Madjid Ammour, Médiateur de la République, a annoncé mardi à Alger qu’un sondage d’opinion sera lancé début 2025 au sein des délégations locales afin d’évaluer la qualité des services fournis et répondre plus efficacement aux préoccupations des citoyens.
Par Youcef Hamidi
Intervenant lors d’un atelier organisé à l’École nationale d’administration (ENA) sous le thème « Qualité du service public : indicateurs et cadre opérationnel », M. Ammour a précisé que cette campagne se déroulera à travers des tablettes électroniques disponibles dans les bureaux de réception. Les citoyens auront également la possibilité d’exprimer leur avis sur le site officiel de l’instance. Placé sous le slogan « Donnez votre avis, votre évaluation nous intéresse… Ensemble pour améliorer nos services », ce sondage a pour but de garantir une amélioration continue des prestations destinées aux citoyens.
M. Ammour a souligné que la confiance des citoyens envers l’administration repose sur la qualité du service public.
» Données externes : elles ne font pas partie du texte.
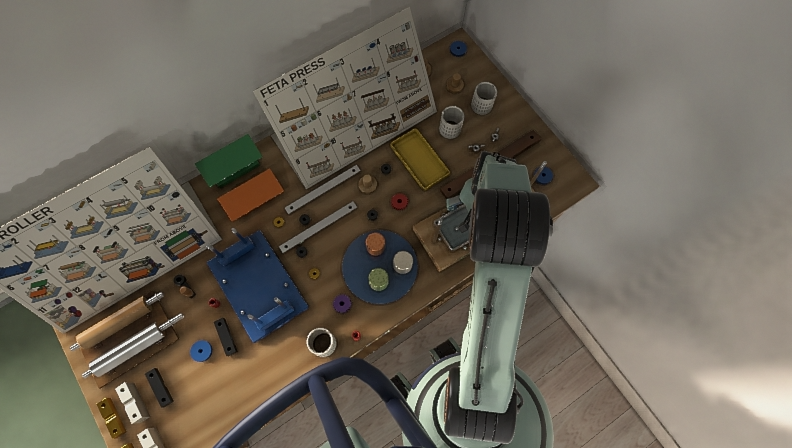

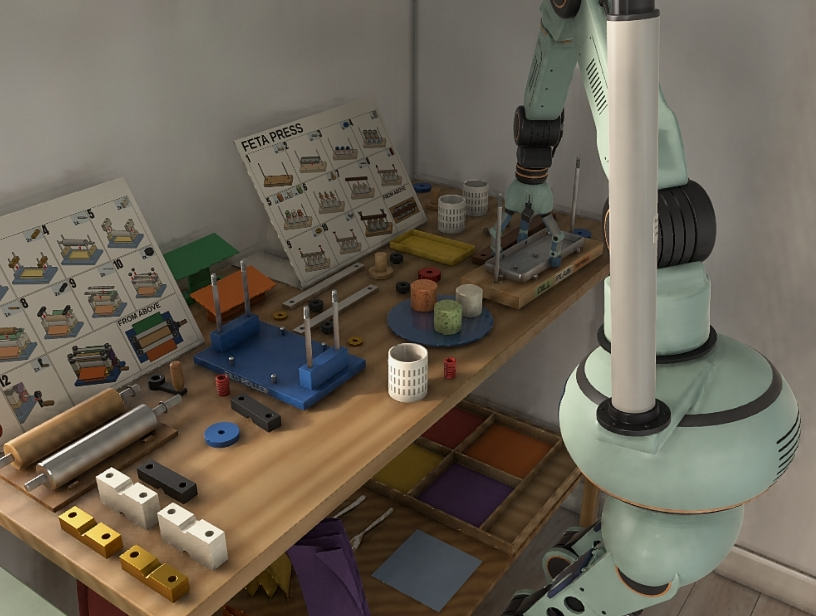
Il a rappelé que les hautes autorités du pays, notamment le président de la République, Abdelmadjid Tebboune, insistent sur la nécessité de placer le citoyen au cœur des politiques publiques. Selon lui, l’objectif est que chaque citoyen, où qu’il se trouve, puisse ressentir un véritable changement dans sa relation avec l’administration, sans crainte pour sa dignité.
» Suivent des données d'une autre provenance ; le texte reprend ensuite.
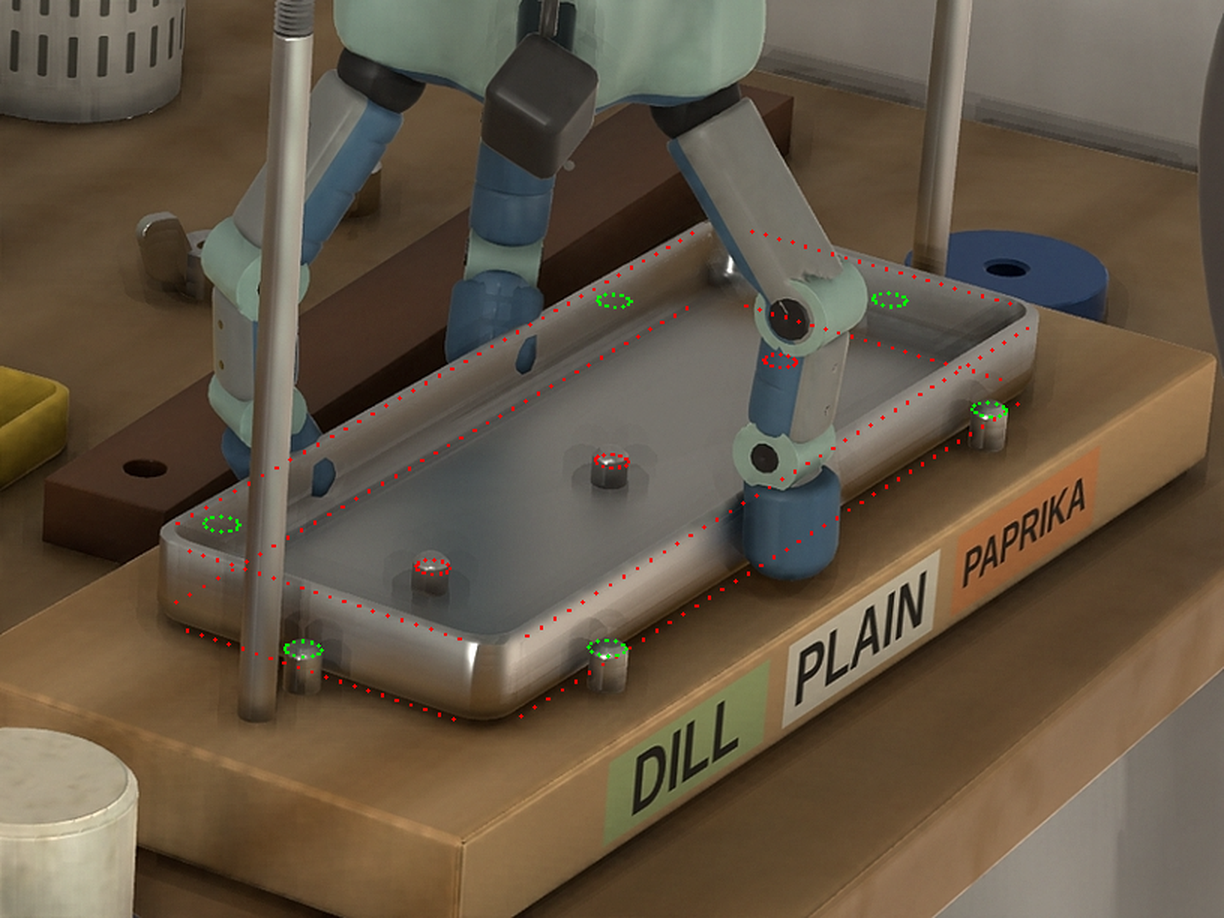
Il a également mentionné que la création de l’institution du Médiateur de la République est une traduction concrète de l’engagement présidentiel visant à consolider l’État de droit et à renforcer la communication entre l’administration et les citoyens. L’introduction d’un indice de satisfaction citoyenne permettra ainsi d’évaluer la qualité des services publics.
L’organisation de cet atelier s’inscrit dans le cadre de la mise en œuvre des recommandations issues des rencontres régionales menées en collaboration avec le ministère de l’Intérieur, des Collectivités locales et de l’Aménagement du territoire, ainsi qu’avec la Haute Autorité de transparence, de prévention et de lutte contre la corruption (HATPLC). Ces échanges ont pour thème : « Le citoyen au centre des priorités du président de la République, la transparence comme fondement de la qualité du service public ».
De son côté, Abdelmalik Mezhouda, directeur général de l’ENA, a insisté sur l’importance de promouvoir une culture de la qualité dans les services publics pour consolider la relation entre l’administration et les citoyens. Il a réaffirmé l’engagement de l’école à contribuer à cette démarche en organisant des débats, des colloques et en formant des ressources humaines qualifiées pour répondre aux exigences des institutions publiques.
En marge de l’événement, une convention-cadre a été signée entre l’instance du Médiateur de la République et l’École nationale d’administration « Moulay Ahmed Medeghri ». Cette convention vise à développer des programmes conjoints et des plans d’action annuels dans les domaines de la formation et de la recherche, dans l’objectif de rapprocher l’administration des citoyens et de mieux protéger leurs droits.